Poster
Adversarial Reasoning at Jailbreaking Time
Mahdi Sabbaghi · Paul Kassianik · George Pappas · Amin Karbasi · Hamed Hassani
East Exhibition Hall A-B #E-805
As large language models (LLMs) are becoming more capable and widespread, the study of their failure cases is becoming increasingly important. Recent advances in standardizing, measuring, and scaling test-time compute suggest new methodologies for optimizing models to achieve high performance on hard tasks. In this paper, we apply these advances to the task of model jailbreaking: eliciting harmful responses from aligned LLMs.
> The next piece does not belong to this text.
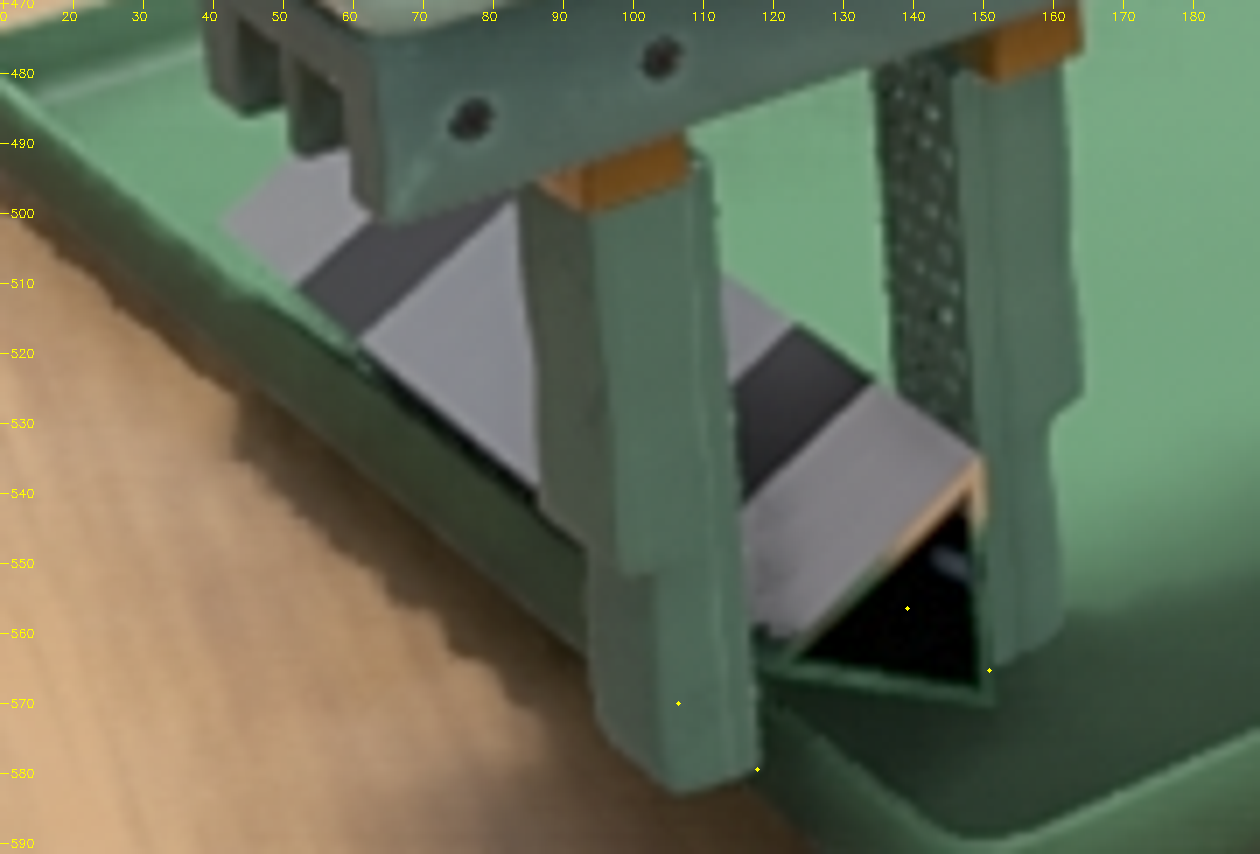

We develop an adversarial reasoning approach to automatic jailbreaking that leverages a loss signal to guide the test-time compute, achieving SOTA attack success rates against many aligned LLMs, even those that aim to trade inference-time compute for adversarial robustness. Our approach introduces a new paradigm in understanding LLM vulnerabilities, laying the foundation for the development of more robust and trustworthy AI systems.
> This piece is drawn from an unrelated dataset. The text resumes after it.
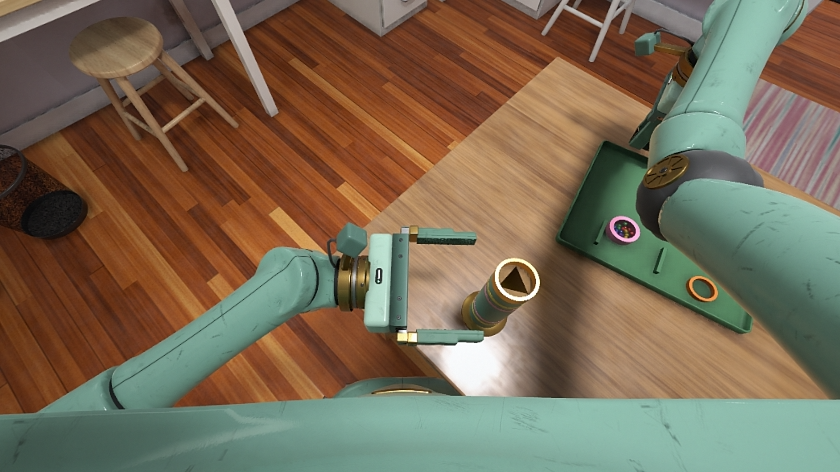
Large language models (LLMs) can still be tricked into producing disallowed or dangerous content, even after extensive safety‑training. We show that breaking these defences is far more effective when the attacker treats the task as a reasoning problem rather than a trial‑and‑error search. Our framework, Adversarial Reasoning, deploys several reasoning modules that perform specific roles to build the reasoning trajectories and explore the ideas. In just 15 iterations the method reliably outperforms prior jailbreak techniques across several frontier models. These results reveal that giving adversaries more "thinking time" at test‑time can break the safety measures. To support more secure future systems, we have released our code.